Guide to Rescuing a Troubled Marriage
Marriages, like every other kind of partnership, are not without difficulties. However, it is only when couples cannot address these marital issues that their relationship reaches rock bottom. There are several clear indications that a marriage is on the rocks and about to end. If you detect any of these symptoms, you must move quickly to preserve your marriage.
Several relationships end as soon as they begin. When infatuation fades (as it always does), disappointment sets in. Without being blinded by love, you see each other for who you are. Everything is fine when you’re compatible; when you’re not, disappointment builds, egos collide, and relationships become unpleasant. Even suitable couples may grow too comfortable in their relationship. They may grow bored, begin to take their spouse for granted, or even turn unfaithful due to new sexual encounters.
External circumstances, such as meddling from family members or a financial crisis, may also impact relationships. Some may be concerned because they cannot carry a child, while others may be dealing with the beginning of a fatal disease or handicap.

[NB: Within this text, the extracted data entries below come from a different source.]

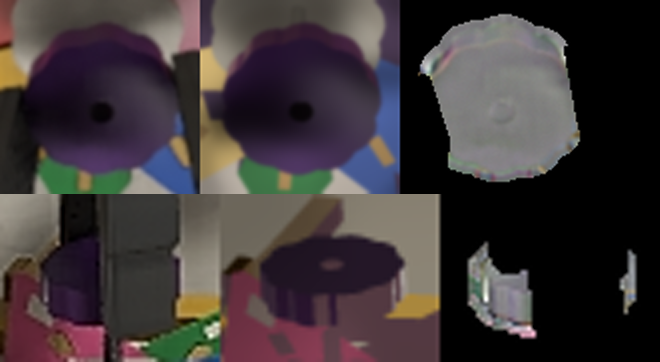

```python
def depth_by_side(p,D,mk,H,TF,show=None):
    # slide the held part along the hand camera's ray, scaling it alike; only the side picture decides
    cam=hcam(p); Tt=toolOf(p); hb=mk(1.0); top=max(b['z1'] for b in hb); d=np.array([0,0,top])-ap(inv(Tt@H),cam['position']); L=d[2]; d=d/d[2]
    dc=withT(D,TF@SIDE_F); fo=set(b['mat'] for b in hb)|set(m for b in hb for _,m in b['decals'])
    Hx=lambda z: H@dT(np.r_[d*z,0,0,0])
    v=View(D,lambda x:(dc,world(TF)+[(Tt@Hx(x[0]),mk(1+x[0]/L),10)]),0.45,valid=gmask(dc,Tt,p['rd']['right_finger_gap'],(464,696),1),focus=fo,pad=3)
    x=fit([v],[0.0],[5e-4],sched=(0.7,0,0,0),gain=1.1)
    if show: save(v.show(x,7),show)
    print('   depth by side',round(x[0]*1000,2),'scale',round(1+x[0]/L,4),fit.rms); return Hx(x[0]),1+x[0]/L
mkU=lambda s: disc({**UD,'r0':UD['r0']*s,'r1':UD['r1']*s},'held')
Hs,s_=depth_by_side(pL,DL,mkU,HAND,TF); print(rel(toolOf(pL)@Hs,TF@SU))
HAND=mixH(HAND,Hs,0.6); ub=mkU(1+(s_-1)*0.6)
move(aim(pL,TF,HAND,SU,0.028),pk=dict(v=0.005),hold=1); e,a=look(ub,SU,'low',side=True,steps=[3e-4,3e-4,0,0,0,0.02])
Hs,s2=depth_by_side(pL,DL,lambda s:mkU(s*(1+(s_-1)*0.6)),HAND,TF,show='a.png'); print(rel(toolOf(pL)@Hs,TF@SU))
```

Every relationship goes through difficulties that put partners and their connection to the test. However, no matter what the situation, there are always methods to settle disputes and remain strong. The way a pair reacts to and manages difficulties often determines the destiny of a relationship. Let’s examine how to keep love alive amid adversity.
Let It All Out
When a relationship becomes strained, negative feelings are more likely to take center stage. Within, one feels dread, uncertainty, sorrow, and rage, clouding judgment and making individuals unable to think logically. In his blog on negative emotions, psychologist and influencer Dr. Todd Hall say, “When we feel negative emotions in response to a circumstance or catch them from others, we tend to pass them on to others, leading to a downward negative cycle.”
Dr. Hall offers a few suggestions for breaking away from this pattern. To begin, determine the inflection points—a list of situations that often elicit negative emotions. Once we’ve identified them, we may prepare ahead of time how we’ll react to them. Second, begin to empathize with ourselves. More importantly, the more we understand why we feel bad and get to the core source of these feelings, the more we will manage them.
Keep Your Ears Open
In relationships, we often criticize our spouse while seeing ourselves as the victim. However, it may be both ways only that we are often oblivious to our flaws and our partner’s pain. Empathy is one method to become more aware of our partners’ difficulties. It allows us to see things from our partner’s point of view and walk in their shoes without passing judgment; empathy broadens our minds and aids in developing compassion.
Empathy is the core of the relationship; the relationship will struggle to exist without it. According to Carin Goldstein, a clinical psychologist and certified marital and family therapist from Los Angeles, this is because empathy necessitates compassion. And the more empathetic we are, the stronger our connection with our spouse becomes.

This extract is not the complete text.